15 Oct 2014 | Press Releases, Uncategorized

- Awards honour journalists, campaigners and artists fighting censorship globally
- Judges include journalist Mariane Pearl and human rights lawyer Sir Keir Starmer
- Nominate at www.indexoncensorship.org/nominations
Beginning today, nominations for the annual Index on Censorship Freedom of Expression Awards 2015 are open. Now in their 15th year, the awards have honoured some of the world’s most remarkable free expression heroes – from Israeli conductor Daniel Barenboim to Syrian cartoonist Ali Farzat to education activist Malala Yousafzai.
The awards shine a spotlight on individuals fighting to speak out in the most dangerous and difficult of conditions. As Idrak Abbasov, 2012 award winner, said: “In Azerbaijan, telling the truth can cost a journalist their life… For the sake of this right we accept that our lives are in danger, as are the lives of our families. But the goal is worth it, since the right to truth is worth more than a life without truth.” Pakistani internet rights campaigner Shahzad Ahmad, a 2014 award winner, said the awards “illustrate to our government and our fellow citizens that the world is watching”.

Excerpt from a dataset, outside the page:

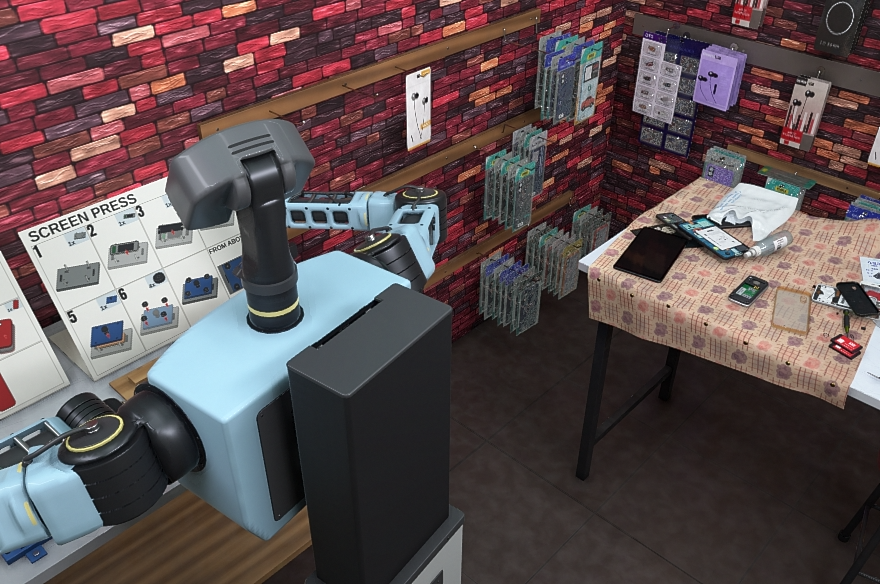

Index invites the public, NGOs, and media organisations to nominate anyone they believe deserves to be part of this impressive peer group: a hall of fame of those who are at the forefront of tackling censorship. There are four categories of award: Campaigner (sponsored by Doughty Street Chambers); Digital Activism (sponsored by Google); Journalism (sponsored by The Guardian), and the Arts. Nominations can be made online via http://www.indexoncensorship.org/nominations
Winners will be flown to London for the ceremony, which takes place at The Barbican on March 18 2015. In addition, to mark the 15th anniversary of the Freedom of Expression awards, Index is inaugurating an Awards Fellowship to extend the benefits of the award. The fellowship will be open to all winners and will offer training and support to amplify their work for free expression. Fellows will become part of a world-class network of campaigners, activists and artists sharing best practice on tackling censorship threats internationally.
Jodie Ginsberg, CEO of Index, said: “The Index Freedom of Expression Awards is a chance for those whom others try to silence to have their voices heard. I encourage everyone, no matter where they are in the world, to nominate a free expression hero.”

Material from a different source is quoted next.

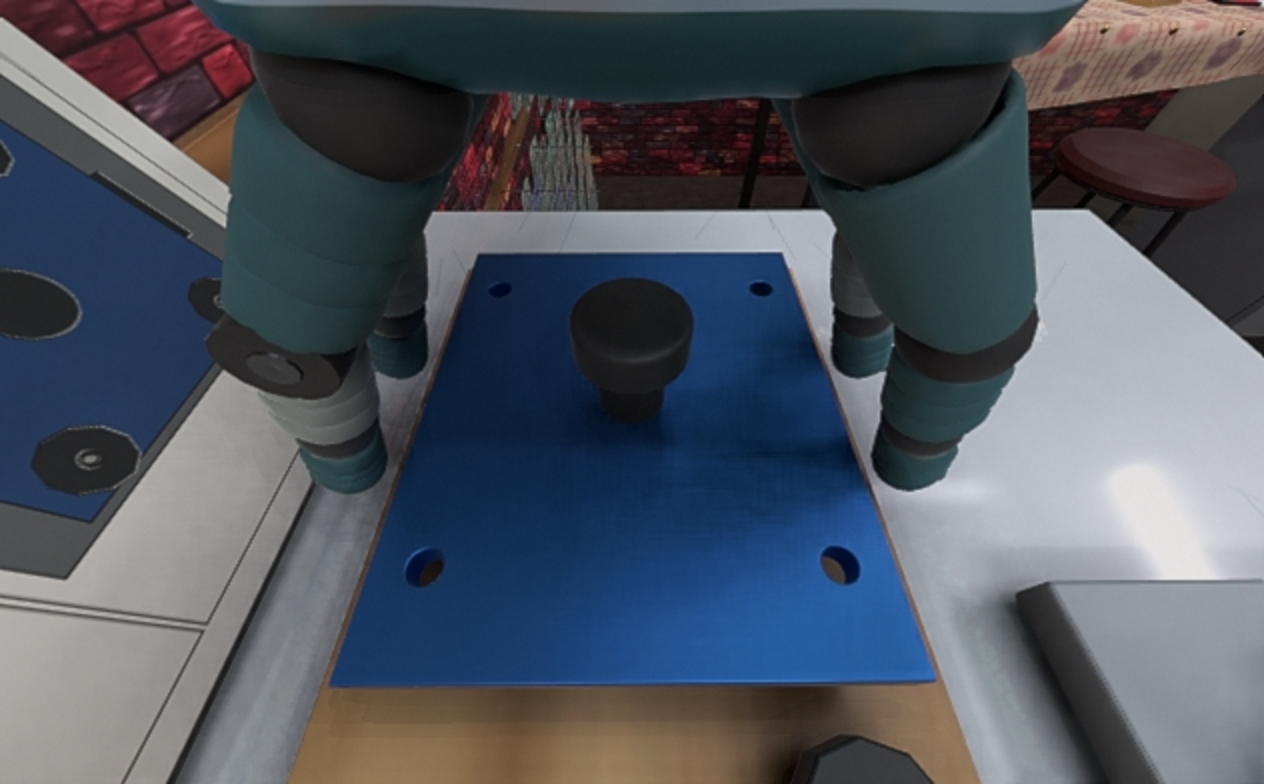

The 2015 awards shortlist will be announced on January 27th 2015. Judges include journalist Mariane Pearl and human rights lawyer Sir Keir Starmer. The public will be asked to participate in selecting the winner of the Google Digital Activism award through a public vote beginning January 27th 2015. Sir Keir said: “Freedom of expression is part of the bedrock of civilised, democratic society. The Index on Censorship Awards have a material influence on promoting such freedom and both celebrating and protecting those who fight against censorship worldwide. That’s why Doughty Street Chambers chooses Index as its principal charity.”
For more information please contact David Heinemann: [email protected]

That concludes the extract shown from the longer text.